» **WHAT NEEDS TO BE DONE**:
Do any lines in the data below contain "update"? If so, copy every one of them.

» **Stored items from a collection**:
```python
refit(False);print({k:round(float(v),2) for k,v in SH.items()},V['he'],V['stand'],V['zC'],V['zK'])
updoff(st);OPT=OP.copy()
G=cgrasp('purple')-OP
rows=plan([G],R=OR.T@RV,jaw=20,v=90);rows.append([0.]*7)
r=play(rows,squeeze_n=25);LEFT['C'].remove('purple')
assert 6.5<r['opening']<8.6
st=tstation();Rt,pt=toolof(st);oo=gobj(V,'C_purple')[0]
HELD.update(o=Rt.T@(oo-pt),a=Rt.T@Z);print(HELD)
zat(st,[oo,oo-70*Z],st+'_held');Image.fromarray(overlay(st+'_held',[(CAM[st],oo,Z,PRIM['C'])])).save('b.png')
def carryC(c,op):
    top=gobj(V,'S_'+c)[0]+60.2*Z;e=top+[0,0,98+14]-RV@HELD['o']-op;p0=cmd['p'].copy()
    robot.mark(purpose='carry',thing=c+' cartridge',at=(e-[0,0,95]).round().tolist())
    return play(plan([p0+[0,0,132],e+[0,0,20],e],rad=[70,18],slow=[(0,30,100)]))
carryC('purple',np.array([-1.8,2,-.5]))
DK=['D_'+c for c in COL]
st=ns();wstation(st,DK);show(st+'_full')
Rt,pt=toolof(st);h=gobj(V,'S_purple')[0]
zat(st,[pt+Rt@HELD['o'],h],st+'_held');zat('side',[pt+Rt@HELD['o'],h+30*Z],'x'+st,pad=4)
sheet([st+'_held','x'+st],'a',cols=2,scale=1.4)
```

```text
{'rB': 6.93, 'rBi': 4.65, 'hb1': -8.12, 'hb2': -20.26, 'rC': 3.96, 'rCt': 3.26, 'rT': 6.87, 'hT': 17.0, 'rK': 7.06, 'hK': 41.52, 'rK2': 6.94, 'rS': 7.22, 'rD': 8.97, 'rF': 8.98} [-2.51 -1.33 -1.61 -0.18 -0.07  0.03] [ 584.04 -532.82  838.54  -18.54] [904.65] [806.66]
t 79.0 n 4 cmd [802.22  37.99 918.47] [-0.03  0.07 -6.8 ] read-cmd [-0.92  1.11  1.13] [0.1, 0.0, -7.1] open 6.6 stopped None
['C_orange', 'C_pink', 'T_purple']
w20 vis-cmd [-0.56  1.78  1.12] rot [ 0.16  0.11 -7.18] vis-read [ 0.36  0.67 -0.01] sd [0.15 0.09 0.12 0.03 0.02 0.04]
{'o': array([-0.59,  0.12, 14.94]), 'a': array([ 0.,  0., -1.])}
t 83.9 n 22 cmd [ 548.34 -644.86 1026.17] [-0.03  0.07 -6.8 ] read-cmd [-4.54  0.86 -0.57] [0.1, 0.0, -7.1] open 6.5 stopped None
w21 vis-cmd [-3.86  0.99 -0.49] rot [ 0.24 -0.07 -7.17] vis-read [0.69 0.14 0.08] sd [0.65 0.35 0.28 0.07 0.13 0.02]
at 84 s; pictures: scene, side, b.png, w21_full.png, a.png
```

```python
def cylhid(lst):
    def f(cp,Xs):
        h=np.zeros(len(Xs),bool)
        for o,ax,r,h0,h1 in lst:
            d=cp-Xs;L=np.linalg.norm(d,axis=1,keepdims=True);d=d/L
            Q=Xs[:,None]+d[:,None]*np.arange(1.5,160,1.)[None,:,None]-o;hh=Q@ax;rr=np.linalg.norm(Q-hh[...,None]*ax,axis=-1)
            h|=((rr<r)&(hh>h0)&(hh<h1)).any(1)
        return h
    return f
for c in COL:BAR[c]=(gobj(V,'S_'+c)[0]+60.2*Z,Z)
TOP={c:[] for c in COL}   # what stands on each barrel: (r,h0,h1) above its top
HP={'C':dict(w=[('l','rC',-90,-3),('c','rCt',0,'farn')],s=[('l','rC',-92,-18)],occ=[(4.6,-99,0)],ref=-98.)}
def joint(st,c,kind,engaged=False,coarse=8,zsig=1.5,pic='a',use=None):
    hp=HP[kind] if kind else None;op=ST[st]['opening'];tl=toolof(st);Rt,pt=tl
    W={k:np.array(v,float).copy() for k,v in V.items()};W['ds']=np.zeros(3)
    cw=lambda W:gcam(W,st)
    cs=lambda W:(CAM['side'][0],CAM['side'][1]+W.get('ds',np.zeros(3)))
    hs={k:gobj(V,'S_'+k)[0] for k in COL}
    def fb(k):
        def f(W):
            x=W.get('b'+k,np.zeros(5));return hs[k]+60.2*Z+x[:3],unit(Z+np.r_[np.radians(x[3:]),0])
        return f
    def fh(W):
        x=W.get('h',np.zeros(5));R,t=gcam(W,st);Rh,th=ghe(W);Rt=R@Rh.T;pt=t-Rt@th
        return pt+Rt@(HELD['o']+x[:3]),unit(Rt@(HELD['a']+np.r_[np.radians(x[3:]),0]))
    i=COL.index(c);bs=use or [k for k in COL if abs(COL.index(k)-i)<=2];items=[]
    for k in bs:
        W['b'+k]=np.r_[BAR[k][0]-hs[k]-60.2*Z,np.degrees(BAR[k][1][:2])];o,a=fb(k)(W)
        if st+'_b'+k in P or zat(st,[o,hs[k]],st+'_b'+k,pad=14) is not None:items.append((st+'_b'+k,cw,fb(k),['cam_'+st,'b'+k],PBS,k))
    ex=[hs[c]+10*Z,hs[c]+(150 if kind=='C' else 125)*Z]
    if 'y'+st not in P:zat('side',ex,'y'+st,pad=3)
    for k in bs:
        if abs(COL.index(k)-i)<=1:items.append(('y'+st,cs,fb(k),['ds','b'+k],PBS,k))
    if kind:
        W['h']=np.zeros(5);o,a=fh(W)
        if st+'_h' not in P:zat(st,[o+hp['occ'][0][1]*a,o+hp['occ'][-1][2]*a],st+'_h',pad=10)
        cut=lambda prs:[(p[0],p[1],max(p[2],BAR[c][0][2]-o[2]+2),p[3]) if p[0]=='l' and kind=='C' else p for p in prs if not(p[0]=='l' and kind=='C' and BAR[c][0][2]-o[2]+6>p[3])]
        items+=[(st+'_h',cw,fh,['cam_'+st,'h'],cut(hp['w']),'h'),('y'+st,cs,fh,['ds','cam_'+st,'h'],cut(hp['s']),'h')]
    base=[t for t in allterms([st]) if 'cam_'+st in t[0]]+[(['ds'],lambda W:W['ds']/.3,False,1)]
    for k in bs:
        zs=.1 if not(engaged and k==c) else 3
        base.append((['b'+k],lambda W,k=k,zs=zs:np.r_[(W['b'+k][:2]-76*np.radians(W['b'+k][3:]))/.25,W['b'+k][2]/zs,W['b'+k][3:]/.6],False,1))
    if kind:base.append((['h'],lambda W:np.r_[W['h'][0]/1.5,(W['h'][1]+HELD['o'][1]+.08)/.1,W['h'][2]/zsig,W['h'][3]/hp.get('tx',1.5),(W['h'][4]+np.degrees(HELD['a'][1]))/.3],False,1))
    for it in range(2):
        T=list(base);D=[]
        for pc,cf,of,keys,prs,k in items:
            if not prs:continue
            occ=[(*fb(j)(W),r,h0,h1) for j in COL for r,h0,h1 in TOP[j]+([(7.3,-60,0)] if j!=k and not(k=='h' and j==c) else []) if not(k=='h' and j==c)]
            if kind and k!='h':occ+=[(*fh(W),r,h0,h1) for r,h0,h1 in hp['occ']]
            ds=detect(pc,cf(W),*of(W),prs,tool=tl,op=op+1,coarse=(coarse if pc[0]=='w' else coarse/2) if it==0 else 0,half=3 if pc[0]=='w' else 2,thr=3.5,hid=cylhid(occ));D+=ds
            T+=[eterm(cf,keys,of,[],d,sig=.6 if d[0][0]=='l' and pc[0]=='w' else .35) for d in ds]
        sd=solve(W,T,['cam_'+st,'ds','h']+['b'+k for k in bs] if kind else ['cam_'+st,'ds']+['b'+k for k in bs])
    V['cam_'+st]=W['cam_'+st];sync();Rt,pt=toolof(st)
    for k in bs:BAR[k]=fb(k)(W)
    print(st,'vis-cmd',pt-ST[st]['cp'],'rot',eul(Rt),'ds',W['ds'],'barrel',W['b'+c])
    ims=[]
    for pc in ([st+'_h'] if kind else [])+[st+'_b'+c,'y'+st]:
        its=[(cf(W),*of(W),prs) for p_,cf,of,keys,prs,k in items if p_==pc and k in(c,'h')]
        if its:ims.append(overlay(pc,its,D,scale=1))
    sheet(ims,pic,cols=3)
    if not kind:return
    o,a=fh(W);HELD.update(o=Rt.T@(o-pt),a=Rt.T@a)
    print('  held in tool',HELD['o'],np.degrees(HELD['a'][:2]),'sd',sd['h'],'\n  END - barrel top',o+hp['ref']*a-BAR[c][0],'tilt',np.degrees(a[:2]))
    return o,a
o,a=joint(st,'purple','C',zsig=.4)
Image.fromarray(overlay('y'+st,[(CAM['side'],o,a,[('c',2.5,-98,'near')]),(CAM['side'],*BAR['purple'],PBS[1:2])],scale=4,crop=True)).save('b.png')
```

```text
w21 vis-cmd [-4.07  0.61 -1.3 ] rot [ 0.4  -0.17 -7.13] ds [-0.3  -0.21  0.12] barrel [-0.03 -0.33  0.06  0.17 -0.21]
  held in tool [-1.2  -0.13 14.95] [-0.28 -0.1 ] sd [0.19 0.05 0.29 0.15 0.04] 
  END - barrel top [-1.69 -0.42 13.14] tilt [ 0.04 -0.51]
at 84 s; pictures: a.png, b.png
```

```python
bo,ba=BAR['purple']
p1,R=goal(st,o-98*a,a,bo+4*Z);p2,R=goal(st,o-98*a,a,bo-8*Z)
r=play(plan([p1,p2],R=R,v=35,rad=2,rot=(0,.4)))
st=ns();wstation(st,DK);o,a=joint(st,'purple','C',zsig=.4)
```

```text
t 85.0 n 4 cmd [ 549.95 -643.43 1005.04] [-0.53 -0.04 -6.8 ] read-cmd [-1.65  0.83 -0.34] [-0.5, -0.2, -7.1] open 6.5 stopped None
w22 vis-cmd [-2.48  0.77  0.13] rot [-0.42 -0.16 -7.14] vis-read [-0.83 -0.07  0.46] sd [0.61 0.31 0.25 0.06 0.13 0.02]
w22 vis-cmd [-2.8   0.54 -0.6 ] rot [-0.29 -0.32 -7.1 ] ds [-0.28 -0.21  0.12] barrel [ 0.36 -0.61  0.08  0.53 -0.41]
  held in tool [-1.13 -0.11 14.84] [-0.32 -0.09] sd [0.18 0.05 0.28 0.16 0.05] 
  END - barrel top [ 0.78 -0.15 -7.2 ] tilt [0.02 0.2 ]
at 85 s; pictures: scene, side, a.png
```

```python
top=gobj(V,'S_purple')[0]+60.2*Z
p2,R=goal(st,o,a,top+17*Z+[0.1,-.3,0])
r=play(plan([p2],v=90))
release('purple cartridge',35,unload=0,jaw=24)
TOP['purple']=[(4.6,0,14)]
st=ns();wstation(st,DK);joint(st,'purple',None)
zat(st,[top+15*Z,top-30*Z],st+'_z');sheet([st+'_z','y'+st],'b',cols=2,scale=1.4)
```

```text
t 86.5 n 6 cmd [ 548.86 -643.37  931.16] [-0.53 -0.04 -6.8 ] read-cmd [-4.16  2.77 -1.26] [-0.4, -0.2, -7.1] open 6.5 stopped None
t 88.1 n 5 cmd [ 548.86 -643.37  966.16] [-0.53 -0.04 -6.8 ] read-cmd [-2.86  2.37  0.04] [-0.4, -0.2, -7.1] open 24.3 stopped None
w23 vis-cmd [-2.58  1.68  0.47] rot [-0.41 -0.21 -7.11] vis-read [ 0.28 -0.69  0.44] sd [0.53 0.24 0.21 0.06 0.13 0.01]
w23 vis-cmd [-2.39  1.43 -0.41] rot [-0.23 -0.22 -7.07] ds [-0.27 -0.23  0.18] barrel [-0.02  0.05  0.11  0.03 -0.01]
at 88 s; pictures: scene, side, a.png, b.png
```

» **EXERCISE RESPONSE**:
HELD.update(o=Rt.T@(oo-pt),a=Rt.T@Z);print(HELD)
    o,a=fh(W);HELD.update(o=Rt.T@(o-pt),a=Rt.T@a)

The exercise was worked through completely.